Tout était calme. Le voleur se dépêchait de finir son oeuvre sans se préoccuper du sort de l’homme étendu sur le plancher. Mais il fut interrompu par un bruit provenant de la porte. – Qu’est-ce qui se passe ici ? Est-ce que ça va ? clamait un voisin en frappant violemment la porte de son poing. Le voleur maudit son sort et se dirigea en maugréant vers la fenêtre fracassée. Pour faciliter sa sortie, il enleva les pièces encore accrochées au cadre et se glissa habilement vers l’extérieur. Le voisin de Mike, qui ne l’avait en fait jamais rencontré, entendit les bruits de verre cassé à l’intérieur et décida de tourner la poignée. La porte n’étant pas verrouillée, il entra et trouva l’appartement sens dessus dessous et un homme qui s’échappait par la fenêtre brisée. Avançant silencieusement dans la noirceur presque totale pour éviter le téléviseur et la chaîne stéréo étrange et une ampoule nue s’alluma au plafond.
- Oh mon Dieu ! s’entendit-il prononcer avec stupeur.

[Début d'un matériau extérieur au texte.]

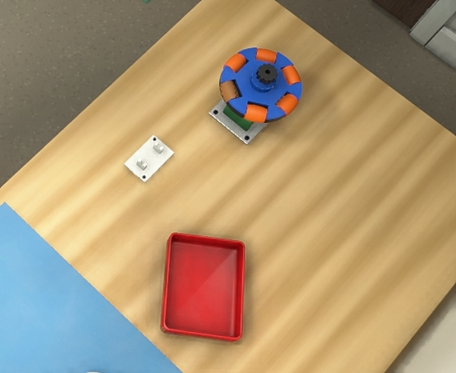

En moins d’une seconde, il prit le combiné du téléphone, composa un numéro et demanda de l’aide. Michaël Thomas gisait sur le plancher, inconscient et grièvement blessé. La pièce était redevenue silencieuse. On entendait seulement le bruit d’un poisson qui se débattait à un mètre de la tête de Mike. Le Chat avait rejoint la laitue et les nouilles précuites sur le plancher, un mélange peu alléchant qui se teintait lentement du sang des blessures de Mike.